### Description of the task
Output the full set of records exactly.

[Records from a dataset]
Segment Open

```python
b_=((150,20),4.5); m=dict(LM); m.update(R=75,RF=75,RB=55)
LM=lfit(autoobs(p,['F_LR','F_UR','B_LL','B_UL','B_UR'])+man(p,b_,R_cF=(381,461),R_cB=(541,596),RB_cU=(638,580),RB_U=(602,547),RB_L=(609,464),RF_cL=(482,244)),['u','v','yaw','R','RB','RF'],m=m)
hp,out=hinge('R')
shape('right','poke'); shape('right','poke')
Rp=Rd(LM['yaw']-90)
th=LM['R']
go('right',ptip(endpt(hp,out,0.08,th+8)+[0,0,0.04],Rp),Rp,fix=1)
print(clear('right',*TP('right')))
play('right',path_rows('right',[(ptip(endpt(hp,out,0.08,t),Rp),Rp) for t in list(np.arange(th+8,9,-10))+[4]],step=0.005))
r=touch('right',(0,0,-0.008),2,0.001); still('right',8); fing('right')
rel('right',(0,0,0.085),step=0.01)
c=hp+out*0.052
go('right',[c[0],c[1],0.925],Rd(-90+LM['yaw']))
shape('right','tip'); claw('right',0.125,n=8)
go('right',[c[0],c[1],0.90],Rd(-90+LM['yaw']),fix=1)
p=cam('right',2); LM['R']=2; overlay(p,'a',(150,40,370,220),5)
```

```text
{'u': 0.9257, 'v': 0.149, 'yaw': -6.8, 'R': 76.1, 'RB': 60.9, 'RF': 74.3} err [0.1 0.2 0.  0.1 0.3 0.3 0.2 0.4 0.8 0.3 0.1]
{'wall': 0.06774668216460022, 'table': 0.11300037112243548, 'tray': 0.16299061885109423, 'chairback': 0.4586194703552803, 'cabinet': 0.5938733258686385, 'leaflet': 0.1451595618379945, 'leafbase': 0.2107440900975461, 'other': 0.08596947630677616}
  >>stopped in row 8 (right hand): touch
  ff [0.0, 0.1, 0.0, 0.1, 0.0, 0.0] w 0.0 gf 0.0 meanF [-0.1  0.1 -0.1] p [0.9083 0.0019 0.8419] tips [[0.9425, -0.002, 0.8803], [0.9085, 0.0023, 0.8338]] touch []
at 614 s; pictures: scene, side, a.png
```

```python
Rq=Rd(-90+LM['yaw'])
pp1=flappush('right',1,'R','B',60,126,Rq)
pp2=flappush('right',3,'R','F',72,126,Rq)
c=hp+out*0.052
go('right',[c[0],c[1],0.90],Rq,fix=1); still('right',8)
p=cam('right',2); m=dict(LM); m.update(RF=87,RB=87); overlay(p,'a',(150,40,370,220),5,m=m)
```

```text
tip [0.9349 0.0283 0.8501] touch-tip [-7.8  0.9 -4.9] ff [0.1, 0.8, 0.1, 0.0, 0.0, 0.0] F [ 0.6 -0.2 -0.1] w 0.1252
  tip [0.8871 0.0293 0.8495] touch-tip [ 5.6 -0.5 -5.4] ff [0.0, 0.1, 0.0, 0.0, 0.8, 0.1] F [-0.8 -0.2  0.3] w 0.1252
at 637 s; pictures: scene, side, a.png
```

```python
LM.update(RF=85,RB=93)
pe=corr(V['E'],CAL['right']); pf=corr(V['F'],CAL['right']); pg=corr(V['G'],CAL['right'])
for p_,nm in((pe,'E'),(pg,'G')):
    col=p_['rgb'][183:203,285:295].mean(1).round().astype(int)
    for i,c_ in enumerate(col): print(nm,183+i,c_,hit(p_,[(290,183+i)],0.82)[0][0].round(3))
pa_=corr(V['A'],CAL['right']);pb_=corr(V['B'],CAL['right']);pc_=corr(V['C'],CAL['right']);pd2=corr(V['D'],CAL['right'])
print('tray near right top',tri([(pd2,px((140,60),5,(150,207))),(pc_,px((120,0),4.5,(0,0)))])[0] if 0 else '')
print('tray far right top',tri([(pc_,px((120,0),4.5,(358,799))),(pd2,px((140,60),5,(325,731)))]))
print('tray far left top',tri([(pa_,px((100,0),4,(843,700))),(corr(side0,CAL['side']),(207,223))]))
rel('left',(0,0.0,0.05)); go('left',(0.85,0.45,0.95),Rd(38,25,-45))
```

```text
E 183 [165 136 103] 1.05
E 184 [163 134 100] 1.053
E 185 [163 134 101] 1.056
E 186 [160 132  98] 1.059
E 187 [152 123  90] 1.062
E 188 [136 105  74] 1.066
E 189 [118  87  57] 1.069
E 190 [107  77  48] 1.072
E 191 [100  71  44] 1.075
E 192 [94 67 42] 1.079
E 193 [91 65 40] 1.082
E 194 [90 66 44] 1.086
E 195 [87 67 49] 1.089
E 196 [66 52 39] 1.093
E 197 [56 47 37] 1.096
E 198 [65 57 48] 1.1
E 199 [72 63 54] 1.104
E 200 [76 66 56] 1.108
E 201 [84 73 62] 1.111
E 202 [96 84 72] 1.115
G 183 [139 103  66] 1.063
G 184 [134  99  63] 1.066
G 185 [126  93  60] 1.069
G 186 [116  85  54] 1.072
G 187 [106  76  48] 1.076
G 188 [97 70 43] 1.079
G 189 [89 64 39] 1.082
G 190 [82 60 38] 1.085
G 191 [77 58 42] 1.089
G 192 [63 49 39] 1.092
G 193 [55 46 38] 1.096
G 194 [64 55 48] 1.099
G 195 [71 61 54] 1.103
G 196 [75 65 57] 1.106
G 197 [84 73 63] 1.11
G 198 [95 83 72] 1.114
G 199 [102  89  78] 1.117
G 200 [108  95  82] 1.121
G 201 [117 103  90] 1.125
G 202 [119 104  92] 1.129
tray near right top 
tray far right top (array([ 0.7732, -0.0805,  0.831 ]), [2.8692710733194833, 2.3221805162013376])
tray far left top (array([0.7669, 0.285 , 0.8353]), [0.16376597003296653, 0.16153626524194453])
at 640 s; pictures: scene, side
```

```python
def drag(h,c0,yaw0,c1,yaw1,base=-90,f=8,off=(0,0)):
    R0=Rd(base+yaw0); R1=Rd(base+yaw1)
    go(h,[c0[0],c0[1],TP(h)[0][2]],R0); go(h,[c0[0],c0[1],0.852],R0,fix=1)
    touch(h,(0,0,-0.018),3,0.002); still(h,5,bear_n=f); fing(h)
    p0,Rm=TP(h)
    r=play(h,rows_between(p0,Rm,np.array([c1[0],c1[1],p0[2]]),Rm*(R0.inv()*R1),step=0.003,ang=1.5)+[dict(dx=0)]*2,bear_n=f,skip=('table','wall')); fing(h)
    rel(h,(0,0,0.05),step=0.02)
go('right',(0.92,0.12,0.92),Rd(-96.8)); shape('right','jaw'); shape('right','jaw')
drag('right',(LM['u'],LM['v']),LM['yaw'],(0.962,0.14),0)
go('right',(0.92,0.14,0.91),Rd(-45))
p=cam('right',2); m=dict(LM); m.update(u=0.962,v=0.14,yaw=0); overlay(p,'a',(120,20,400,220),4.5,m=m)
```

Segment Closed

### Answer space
```python
b_=((150,20),4.5); m=dict(LM); m.update(R=75,RF=75,RB=55)
LM=lfit(autoobs(p,['F_LR','F_UR','B_LL','B_UL','B_UR'])+man(p,b_,R_cF=(381,461),R_cB=(541,596),RB_cU=(638,580),RB_U=(602,547),RB_L=(609,464),RF_cL=(482,244)),['u','v','yaw','R','RB','RF'],m=m)
hp,out=hinge('R')
shape('right','poke'); shape('right','poke')
Rp=Rd(LM['yaw']-90)
th=LM['R']
go('right',ptip(endpt(hp,out,0.08,th+8)+[0,0,0.04],Rp),Rp,fix=1)
print(clear('right',*TP('right')))
play('right',path_rows('right',[(ptip(endpt(hp,out,0.08,t),Rp),Rp) for t in list(np.arange(th+8,9,-10))+[4]],step=0.005))
r=touch('right',(0,0,-0.008),2,0.001); still('right',8); fing('right')
rel('right',(0,0,0.085),step=0.01)
c=hp+out*0.052
go('right',[c[0],c[1],0.925],Rd(-90+LM['yaw']))
shape('right','tip'); claw('right',0.125,n=8)
go('right',[c[0],c[1],0.90],Rd(-90+LM['yaw']),fix=1)
p=cam('right',2); LM['R']=2; overlay(p,'a',(150,40,370,220),5)
```

```text
{'u': 0.9257, 'v': 0.149, 'yaw': -6.8, 'R': 76.1, 'RB': 60.9, 'RF': 74.3} err [0.1 0.2 0.  0.1 0.3 0.3 0.2 0.4 0.8 0.3 0.1]
{'wall': 0.06774668216460022, 'table': 0.11300037112243548, 'tray': 0.16299061885109423, 'chairback': 0.4586194703552803, 'cabinet': 0.5938733258686385, 'leaflet': 0.1451595618379945, 'leafbase': 0.2107440900975461, 'other': 0.08596947630677616}
  >>stopped in row 8 (right hand): touch
  ff [0.0, 0.1, 0.0, 0.1, 0.0, 0.0] w 0.0 gf 0.0 meanF [-0.1  0.1 -0.1] p [0.9083 0.0019 0.8419] tips [[0.9425, -0.002, 0.8803], [0.9085, 0.0023, 0.8338]] touch []
at 614 s; pictures: scene, side, a.png
```

```python
Rq=Rd(-90+LM['yaw'])
pp1=flappush('right',1,'R','B',60,126,Rq)
pp2=flappush('right',3,'R','F',72,126,Rq)
c=hp+out*0.052
go('right',[c[0],c[1],0.90],Rq,fix=1); still('right',8)
p=cam('right',2); m=dict(LM); m.update(RF=87,RB=87); overlay(p,'a',(150,40,370,220),5,m=m)
```

```text
tip [0.9349 0.0283 0.8501] touch-tip [-7.8  0.9 -4.9] ff [0.1, 0.8, 0.1, 0.0, 0.0, 0.0] F [ 0.6 -0.2 -0.1] w 0.1252
  tip [0.8871 0.0293 0.8495] touch-tip [ 5.6 -0.5 -5.4] ff [0.0, 0.1, 0.0, 0.0, 0.8, 0.1] F [-0.8 -0.2  0.3] w 0.1252
at 637 s; pictures: scene, side, a.png
```

```python
LM.update(RF=85,RB=93)
pe=corr(V['E'],CAL['right']); pf=corr(V['F'],CAL['right']); pg=corr(V['G'],CAL['right'])
for p_,nm in((pe,'E'),(pg,'G')):
    col=p_['rgb'][183:203,285:295].mean(1).round().astype(int)
    for i,c_ in enumerate(col): print(nm,183+i,c_,hit(p_,[(290,183+i)],0.82)[0][0].round(3))
pa_=corr(V['A'],CAL['right']);pb_=corr(V['B'],CAL['right']);pc_=corr(V['C'],CAL['right']);pd2=corr(V['D'],CAL['right'])
print('tray near right top',tri([(pd2,px((140,60),5,(150,207))),(pc_,px((120,0),4.5,(0,0)))])[0] if 0 else '')
print('tray far right top',tri([(pc_,px((120,0),4.5,(358,799))),(pd2,px((140,60),5,(325,731)))]))
print('tray far left top',tri([(pa_,px((100,0),4,(843,700))),(corr(side0,CAL['side']),(207,223))]))
rel('left',(0,0.0,0.05)); go('left',(0.85,0.45,0.95),Rd(38,25,-45))
```

```text
E 183 [165 136 103] 1.05
E 184 [163 134 100] 1.053
E 185 [163 134 101] 1.056
E 186 [160 132  98] 1.059
E 187 [152 123  90] 1.062
E 188 [136 105  74] 1.066
E 189 [118  87  57] 1.069
E 190 [107  77  48] 1.072
E 191 [100  71  44] 1.075
E 192 [94 67 42] 1.079
E 193 [91 65 40] 1.082
E 194 [90 66 44] 1.086
E 195 [87 67 49] 1.089
E 196 [66 52 39] 1.093
E 197 [56 47 37] 1.096
E 198 [65 57 48] 1.1
E 199 [72 63 54] 1.104
E 200 [76 66 56] 1.108
E 201 [84 73 62] 1.111
E 202 [96 84 72] 1.115
G 183 [139 103  66] 1.063
G 184 [134  99  63] 1.066
G 185 [126  93  60] 1.069
G 186 [116  85  54] 1.072
G 187 [106  76  48] 1.076
G 188 [97 70 43] 1.079
G 189 [89 64 39] 1.082
G 190 [82 60 38] 1.085
G 191 [77 58 42] 1.089
G 192 [63 49 39] 1.092
G 193 [55 46 38] 1.096
G 194 [64 55 48] 1.099
G 195 [71 61 54] 1.103
G 196 [75 65 57] 1.106
G 197 [84 73 63] 1.11
G 198 [95 83 72] 1.114
G 199 [102  89  78] 1.117
G 200 [108  95  82] 1.121
G 201 [117 103  90] 1.125
G 202 [119 104  92] 1.129
tray near right top 
tray far right top (array([ 0.7732, -0.0805,  0.831 ]), [2.8692710733194833, 2.3221805162013376])
tray far left top (array([0.7669, 0.285 , 0.8353]), [0.16376597003296653, 0.16153626524194453])
at 640 s; pictures: scene, side
```

```python
def drag(h,c0,yaw0,c1,yaw1,base=-90,f=8,off=(0,0)):
    R0=Rd(base+yaw0); R1=Rd(base+yaw1)
    go(h,[c0[0],c0[1],TP(h)[0][2]],R0); go(h,[c0[0],c0[1],0.852],R0,fix=1)
    touch(h,(0,0,-0.018),3,0.002); still(h,5,bear_n=f); fing(h)
    p0,Rm=TP(h)
    r=play(h,rows_between(p0,Rm,np.array([c1[0],c1[1],p0[2]]),Rm*(R0.inv()*R1),step=0.003,ang=1.5)+[dict(dx=0)]*2,bear_n=f,skip=('table','wall')); fing(h)
    rel(h,(0,0,0.05),step=0.02)
go('right',(0.92,0.12,0.92),Rd(-96.8)); shape('right','jaw'); shape('right','jaw')
drag('right',(LM['u'],LM['v']),LM['yaw'],(0.962,0.14),0)
go('right',(0.92,0.14,0.91),Rd(-45))
p=cam('right',2); m=dict(LM); m.update(u=0.962,v=0.14,yaw=0); overlay(p,'a',(120,20,400,220),4.5,m=m)
```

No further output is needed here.